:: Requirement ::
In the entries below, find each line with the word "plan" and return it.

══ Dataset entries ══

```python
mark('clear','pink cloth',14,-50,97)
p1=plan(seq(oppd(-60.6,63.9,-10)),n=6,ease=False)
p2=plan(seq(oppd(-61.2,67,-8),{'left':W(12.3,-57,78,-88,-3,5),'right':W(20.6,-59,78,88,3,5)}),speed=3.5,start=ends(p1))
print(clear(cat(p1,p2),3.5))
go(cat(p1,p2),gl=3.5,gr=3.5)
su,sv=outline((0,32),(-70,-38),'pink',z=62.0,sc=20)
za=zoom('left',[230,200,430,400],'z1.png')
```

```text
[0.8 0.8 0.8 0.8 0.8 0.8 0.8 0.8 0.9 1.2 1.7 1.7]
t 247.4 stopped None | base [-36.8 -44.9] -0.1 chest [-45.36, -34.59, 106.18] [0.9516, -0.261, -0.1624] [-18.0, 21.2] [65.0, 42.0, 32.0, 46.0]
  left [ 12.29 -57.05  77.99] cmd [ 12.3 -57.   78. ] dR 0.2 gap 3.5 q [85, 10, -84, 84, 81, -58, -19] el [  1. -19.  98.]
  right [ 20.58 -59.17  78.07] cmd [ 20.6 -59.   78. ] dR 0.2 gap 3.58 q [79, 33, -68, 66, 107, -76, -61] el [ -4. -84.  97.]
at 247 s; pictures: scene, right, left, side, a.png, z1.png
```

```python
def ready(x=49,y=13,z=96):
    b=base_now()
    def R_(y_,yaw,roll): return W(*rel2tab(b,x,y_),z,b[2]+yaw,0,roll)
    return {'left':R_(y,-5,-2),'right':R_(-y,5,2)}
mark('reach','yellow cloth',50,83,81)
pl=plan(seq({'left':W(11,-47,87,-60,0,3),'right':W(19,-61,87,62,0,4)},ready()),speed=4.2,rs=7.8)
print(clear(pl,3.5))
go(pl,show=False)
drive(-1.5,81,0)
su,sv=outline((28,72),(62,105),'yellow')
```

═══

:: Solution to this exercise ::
p1=plan(seq(oppd(-60.6,63.9,-10)),n=6,ease=False)
p2=plan(seq(oppd(-61.2,67,-8),{'left':W(12.3,-57,78,-88,-3,5),'right':W(20.6,-59,78,88,3,5)}),speed=3.5,start=ends(p1))
pl=plan(seq({'left':W(11,-47,87,-60,0,3),'right':W(19,-61,87,62,0,4)},ready()),speed=4.2,rs=7.8)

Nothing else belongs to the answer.